I had the dubious honor of learning that a pregnancy after having had one child on the autism spectrum means being bombarded with variations of "soooo... what are the odds this one will be autistic too?" Ya know, because people are always so tactful about deeply personal things like reproduction.
For the record, the latest numbers put the odds for my second child at 26%.
We told ourselves that the odds were on our side. We told ourselves that we knew what to look for. We told ourselves we would know what to do. And we hoped.
By the time my precious little Dude was 8 months old I could no longer deny he was missing communication milestones. By 10 months old it wasn't getting any better. I knew what I was seeing because we have unfortunately been there, done that. At 11 months, I called Early Intervention. For his first birthday, he got a full blown evaluation. They found a significant speech delay - my 12 month old was communicating at a 4 month level - and a borderline cognitive/developmental delay.
The best thing I can say about all this is at least people stopped saying "aren't you glad this one is normal?" (File Under: People I Deserve a Medal for Not Throat Punching)

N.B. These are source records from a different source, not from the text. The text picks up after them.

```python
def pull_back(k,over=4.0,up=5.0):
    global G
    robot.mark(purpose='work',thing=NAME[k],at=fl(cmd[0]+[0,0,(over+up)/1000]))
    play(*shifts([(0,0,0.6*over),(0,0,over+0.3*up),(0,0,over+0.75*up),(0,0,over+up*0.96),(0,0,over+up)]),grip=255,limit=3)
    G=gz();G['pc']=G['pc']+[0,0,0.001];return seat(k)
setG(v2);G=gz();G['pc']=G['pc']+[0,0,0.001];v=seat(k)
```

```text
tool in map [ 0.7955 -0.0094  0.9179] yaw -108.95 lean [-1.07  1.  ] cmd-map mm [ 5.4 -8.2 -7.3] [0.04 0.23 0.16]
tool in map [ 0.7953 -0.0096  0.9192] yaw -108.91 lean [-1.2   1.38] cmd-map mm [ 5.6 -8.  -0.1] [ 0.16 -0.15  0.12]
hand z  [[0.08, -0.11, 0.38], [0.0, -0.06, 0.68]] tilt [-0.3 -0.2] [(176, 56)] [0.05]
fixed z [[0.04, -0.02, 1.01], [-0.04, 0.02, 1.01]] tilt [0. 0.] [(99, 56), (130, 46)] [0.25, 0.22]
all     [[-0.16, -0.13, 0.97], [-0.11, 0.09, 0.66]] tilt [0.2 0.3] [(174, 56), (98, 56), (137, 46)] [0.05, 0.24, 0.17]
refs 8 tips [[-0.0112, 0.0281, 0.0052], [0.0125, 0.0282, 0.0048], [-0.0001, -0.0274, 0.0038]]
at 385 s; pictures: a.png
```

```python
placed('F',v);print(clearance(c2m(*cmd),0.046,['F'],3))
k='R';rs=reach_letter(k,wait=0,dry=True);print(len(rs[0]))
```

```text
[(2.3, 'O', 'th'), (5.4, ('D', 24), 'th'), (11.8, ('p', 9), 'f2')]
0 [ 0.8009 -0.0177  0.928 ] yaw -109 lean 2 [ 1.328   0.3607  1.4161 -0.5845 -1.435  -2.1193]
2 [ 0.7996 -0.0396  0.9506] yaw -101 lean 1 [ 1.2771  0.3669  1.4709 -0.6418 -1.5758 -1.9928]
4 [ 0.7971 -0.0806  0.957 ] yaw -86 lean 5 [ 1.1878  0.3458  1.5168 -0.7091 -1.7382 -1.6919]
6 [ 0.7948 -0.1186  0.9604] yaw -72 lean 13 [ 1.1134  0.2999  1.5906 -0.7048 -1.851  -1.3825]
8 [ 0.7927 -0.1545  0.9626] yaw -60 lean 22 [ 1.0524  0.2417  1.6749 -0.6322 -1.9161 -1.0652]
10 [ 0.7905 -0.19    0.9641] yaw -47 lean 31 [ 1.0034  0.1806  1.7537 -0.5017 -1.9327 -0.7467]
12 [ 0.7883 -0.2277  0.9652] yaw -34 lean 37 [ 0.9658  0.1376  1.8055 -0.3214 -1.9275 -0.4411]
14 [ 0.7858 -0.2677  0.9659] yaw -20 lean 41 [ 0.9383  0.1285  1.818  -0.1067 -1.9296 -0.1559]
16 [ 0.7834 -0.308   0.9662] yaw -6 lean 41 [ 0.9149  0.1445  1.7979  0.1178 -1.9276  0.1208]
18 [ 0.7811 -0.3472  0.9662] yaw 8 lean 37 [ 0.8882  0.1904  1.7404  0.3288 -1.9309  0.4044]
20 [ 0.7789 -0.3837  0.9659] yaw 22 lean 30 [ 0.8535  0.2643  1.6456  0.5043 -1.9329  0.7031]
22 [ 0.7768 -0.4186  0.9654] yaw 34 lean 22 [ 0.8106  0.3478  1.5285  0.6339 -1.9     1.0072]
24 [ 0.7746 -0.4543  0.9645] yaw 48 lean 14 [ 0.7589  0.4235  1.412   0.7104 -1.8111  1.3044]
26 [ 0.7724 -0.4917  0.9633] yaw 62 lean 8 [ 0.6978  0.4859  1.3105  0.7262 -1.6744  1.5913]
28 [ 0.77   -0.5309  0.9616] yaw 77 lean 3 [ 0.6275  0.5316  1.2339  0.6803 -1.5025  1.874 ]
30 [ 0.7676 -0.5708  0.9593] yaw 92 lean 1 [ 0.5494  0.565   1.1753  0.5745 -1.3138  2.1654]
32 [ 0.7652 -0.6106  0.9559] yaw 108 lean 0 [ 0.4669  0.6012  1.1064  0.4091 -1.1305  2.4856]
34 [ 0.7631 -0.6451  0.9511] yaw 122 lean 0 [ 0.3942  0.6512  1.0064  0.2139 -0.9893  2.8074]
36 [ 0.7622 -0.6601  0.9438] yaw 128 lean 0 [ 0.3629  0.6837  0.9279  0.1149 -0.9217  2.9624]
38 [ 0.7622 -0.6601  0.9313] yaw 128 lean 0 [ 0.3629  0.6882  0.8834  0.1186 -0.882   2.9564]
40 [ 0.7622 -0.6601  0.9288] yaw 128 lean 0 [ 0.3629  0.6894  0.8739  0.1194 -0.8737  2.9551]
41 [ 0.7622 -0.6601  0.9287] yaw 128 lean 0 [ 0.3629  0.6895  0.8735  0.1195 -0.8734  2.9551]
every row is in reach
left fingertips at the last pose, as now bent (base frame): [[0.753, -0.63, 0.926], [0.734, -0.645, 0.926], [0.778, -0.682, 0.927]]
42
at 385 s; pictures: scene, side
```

Just a few weeks after the Dude's initial EI workup, Bear had his routine neurology checkup. I went in knowing I had to ask a question I deeply, desperately did not want to ask. But the Dude was 14 months old and the clock was ticking... I was painfully aware that 15-18 months is the age regressive autism commonly sets in.
So, I asked him. "Is it possible to have classic and regressive autism in the same family?"
He said yes, of course. I told him that was the wrong answer.
He was quite concerned about how things were going with Dude and was glad to hear we already have him in therapy through EI.
It's been several months and we saw him again this week for Bear's checkup. He was, of course, interested in that wrinkled eyebrow, frowny face doctor way when I told him the Dude had slightly regressed developmentally, developed dangerous sensory seeking behaviors and was now up to 3 EI therapies a week. I asked him if he thought a Developmental Pediatrician might be a good idea; he said absolutely and quickly recommend two he has worked with.
The thing is, I don't want my baby to be an interesting case for one of best pediatric specialists in Chicagoland. I don't want my kids to be so fascinating that the fancy doctors tell us we ought to have a genetics study done. And I really don't want a Very Important Doctor to tell me I should take my baby for a consult with one of his colleagues.
I know I'll get in trouble for saying this, but I'm gonna say it anyway: I don't want my baby to develop autism.
I can already hear the haters and the trolls warming up their keyboards. But seriously? They can suck it.
This does not mean I love my autistic son any less.
This does not mean I will love my baby any less if he does develop autism.
I love both my boys with the full ferocity of a mother's heart. More so, even, because the world is not a welcoming place for those born with different brains. And it tears me apart knowing they will have to work so much harder to find their way.
I watch the days and weeks tick by and I wonder what will happen. The Dude is doing very well in therapy, and we celebrate his successes. But there's a shadow clouding my joy. Because what if?
He's definitely got Sensory Processing Disorder. We will not be surprised if he receives a Language Processing Disorder diagnosis. The speech therapist was happy to hear that we'd scheduled a hearing test because they're seeing the same things that concern us... and the hearing test was fine, which sets us on a path for a potential Auditory Processing Disorder diagnosis someday. The red flags marking the path to a place on the spectrum keep piling up.
My precious little Dude is the joy of our family. He is loving. He is engaged. He looks into my eyes and smiles and - a year belated and coaxed out with endless months of speech therapy - says Mama.
He is a force to be reckoned with. The sun at the center of our family universe, his gravitational pull brings Bear out of his world and into ours more than anything we've ever tried. The Dude is not just a gift himself, he gave us the gift of a richer relationship with our Bear.
I find it both easier and harder to raise a baby who notices my presence, mimics my actions, wants my attention. And bittersweet; it was almost better not knowing how much of this I missed out on with my beloved Bear.
I hear stories about how devastated parents are when their children regress into autism and, honestly, I've been grateful that my Bear was a classic case. Because I couldn't imagine the pain of bonding with your child and then watching that fade away.
Except that now I can. And it scares me to death.
I'm scared that all I may get is another few months with my Dude before he follows his brother into the internal world he so happily inhabits when it's autism's turn to have him.
I'm scared I'll forget what it was like, to have him smile at me and lift his arms to be held.
I'm even more scared I'll remember what it was like, and the pain will be too much too bear.
As with any child, I carpe every diem with him. And I watch the calendar. And watch for signs. And wonder as each tomorrow dawns if this will be the last day he looks into my eyes and smiles.